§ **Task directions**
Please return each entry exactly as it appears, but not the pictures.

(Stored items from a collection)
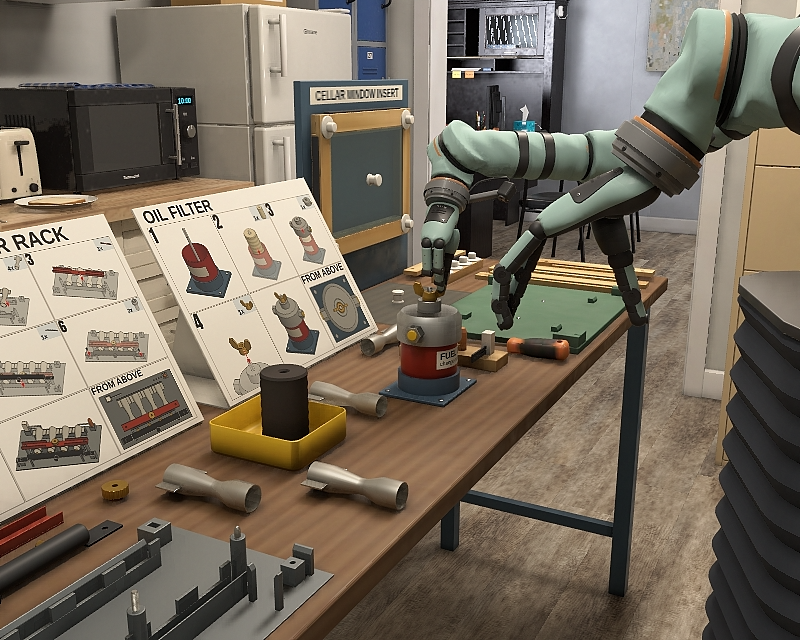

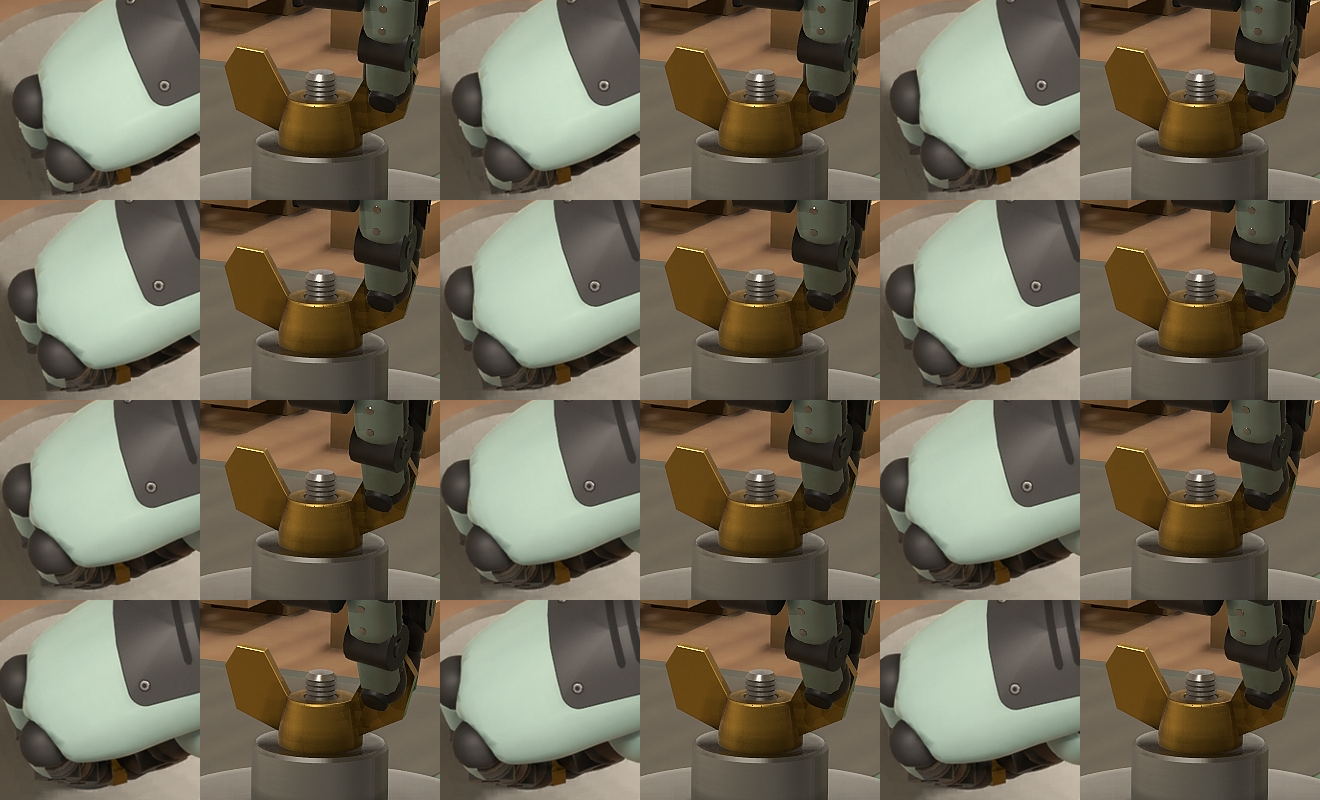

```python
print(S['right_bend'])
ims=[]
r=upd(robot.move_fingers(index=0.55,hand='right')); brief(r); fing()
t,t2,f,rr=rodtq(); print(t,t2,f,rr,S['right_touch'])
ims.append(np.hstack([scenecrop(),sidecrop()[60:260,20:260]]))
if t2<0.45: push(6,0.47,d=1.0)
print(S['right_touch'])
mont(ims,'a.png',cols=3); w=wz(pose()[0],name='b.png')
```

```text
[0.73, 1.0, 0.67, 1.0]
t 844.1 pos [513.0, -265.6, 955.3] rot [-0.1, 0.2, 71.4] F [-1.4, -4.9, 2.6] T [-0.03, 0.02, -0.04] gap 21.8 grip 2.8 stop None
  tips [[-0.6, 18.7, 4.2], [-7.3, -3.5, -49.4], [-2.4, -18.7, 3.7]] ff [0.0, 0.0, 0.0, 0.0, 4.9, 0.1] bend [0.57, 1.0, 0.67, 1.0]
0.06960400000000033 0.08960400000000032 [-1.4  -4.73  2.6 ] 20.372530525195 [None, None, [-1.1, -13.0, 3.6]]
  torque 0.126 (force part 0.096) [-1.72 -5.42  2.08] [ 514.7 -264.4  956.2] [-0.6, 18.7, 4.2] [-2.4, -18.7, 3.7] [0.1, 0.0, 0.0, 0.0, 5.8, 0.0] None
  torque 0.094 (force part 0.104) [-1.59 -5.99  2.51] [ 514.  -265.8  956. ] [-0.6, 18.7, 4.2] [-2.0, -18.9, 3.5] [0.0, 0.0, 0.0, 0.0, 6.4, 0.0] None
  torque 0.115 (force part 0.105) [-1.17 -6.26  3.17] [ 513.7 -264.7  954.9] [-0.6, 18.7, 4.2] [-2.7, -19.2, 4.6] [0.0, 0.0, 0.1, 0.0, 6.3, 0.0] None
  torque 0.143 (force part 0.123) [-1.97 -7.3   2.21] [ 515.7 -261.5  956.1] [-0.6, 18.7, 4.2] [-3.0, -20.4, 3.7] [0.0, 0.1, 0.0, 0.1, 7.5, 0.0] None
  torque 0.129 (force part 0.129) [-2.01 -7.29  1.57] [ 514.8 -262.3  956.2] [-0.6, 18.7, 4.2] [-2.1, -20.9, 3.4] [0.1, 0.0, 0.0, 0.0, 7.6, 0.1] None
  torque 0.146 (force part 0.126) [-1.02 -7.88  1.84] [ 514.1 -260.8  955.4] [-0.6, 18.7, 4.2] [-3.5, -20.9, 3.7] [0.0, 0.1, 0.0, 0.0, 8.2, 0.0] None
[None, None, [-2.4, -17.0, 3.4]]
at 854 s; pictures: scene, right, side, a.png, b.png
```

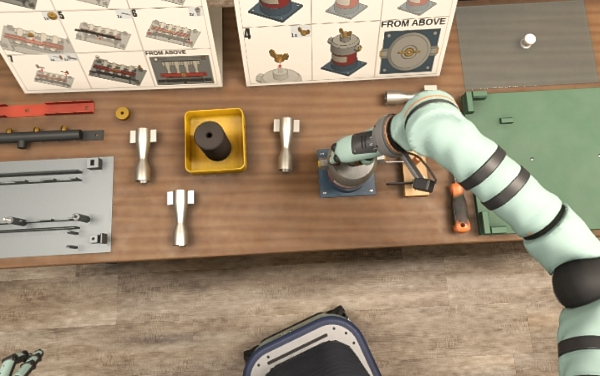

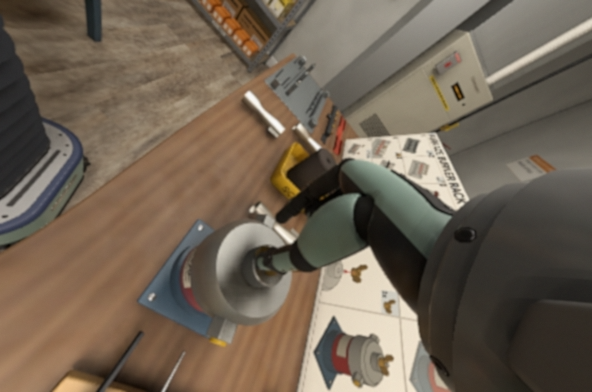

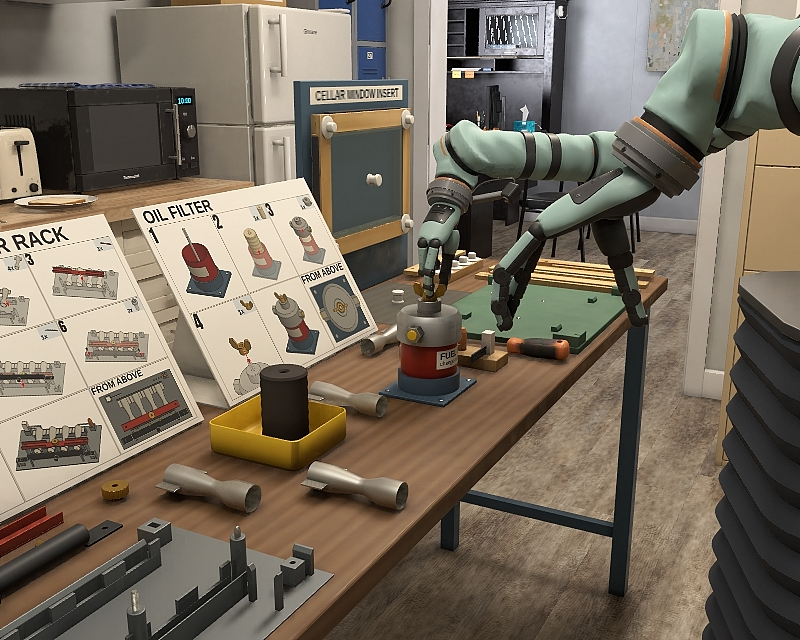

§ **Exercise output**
```python
print(S['right_bend'])
ims=[]
r=upd(robot.move_fingers(index=0.55,hand='right')); brief(r); fing()
t,t2,f,rr=rodtq(); print(t,t2,f,rr,S['right_touch'])
ims.append(np.hstack([scenecrop(),sidecrop()[60:260,20:260]]))
if t2<0.45: push(6,0.47,d=1.0)
print(S['right_touch'])
mont(ims,'a.png',cols=3); w=wz(pose()[0],name='b.png')
```

```text
[0.73, 1.0, 0.67, 1.0]
t 844.1 pos [513.0, -265.6, 955.3] rot [-0.1, 0.2, 71.4] F [-1.4, -4.9, 2.6] T [-0.03, 0.02, -0.04] gap 21.8 grip 2.8 stop None
  tips [[-0.6, 18.7, 4.2], [-7.3, -3.5, -49.4], [-2.4, -18.7, 3.7]] ff [0.0, 0.0, 0.0, 0.0, 4.9, 0.1] bend [0.57, 1.0, 0.67, 1.0]
0.06960400000000033 0.08960400000000032 [-1.4  -4.73  2.6 ] 20.372530525195 [None, None, [-1.1, -13.0, 3.6]]
  torque 0.126 (force part 0.096) [-1.72 -5.42  2.08] [ 514.7 -264.4  956.2] [-0.6, 18.7, 4.2] [-2.4, -18.7, 3.7] [0.1, 0.0, 0.0, 0.0, 5.8, 0.0] None
  torque 0.094 (force part 0.104) [-1.59 -5.99  2.51] [ 514.  -265.8  956. ] [-0.6, 18.7, 4.2] [-2.0, -18.9, 3.5] [0.0, 0.0, 0.0, 0.0, 6.4, 0.0] None
  torque 0.115 (force part 0.105) [-1.17 -6.26  3.17] [ 513.7 -264.7  954.9] [-0.6, 18.7, 4.2] [-2.7, -19.2, 4.6] [0.0, 0.0, 0.1, 0.0, 6.3, 0.0] None
  torque 0.143 (force part 0.123) [-1.97 -7.3   2.21] [ 515.7 -261.5  956.1] [-0.6, 18.7, 4.2] [-3.0, -20.4, 3.7] [0.0, 0.1, 0.0, 0.1, 7.5, 0.0] None
  torque 0.129 (force part 0.129) [-2.01 -7.29  1.57] [ 514.8 -262.3  956.2] [-0.6, 18.7, 4.2] [-2.1, -20.9, 3.4] [0.1, 0.0, 0.0, 0.0, 7.6, 0.1] None
  torque 0.146 (force part 0.126) [-1.02 -7.88  1.84] [ 514.1 -260.8  955.4] [-0.6, 18.7, 4.2] [-3.5, -20.9, 3.7] [0.0, 0.1, 0.0, 0.0, 8.2, 0.0] None
[None, None, [-2.4, -17.0, 3.4]]
at 854 s; pictures: scene, right, side, a.png, b.png
```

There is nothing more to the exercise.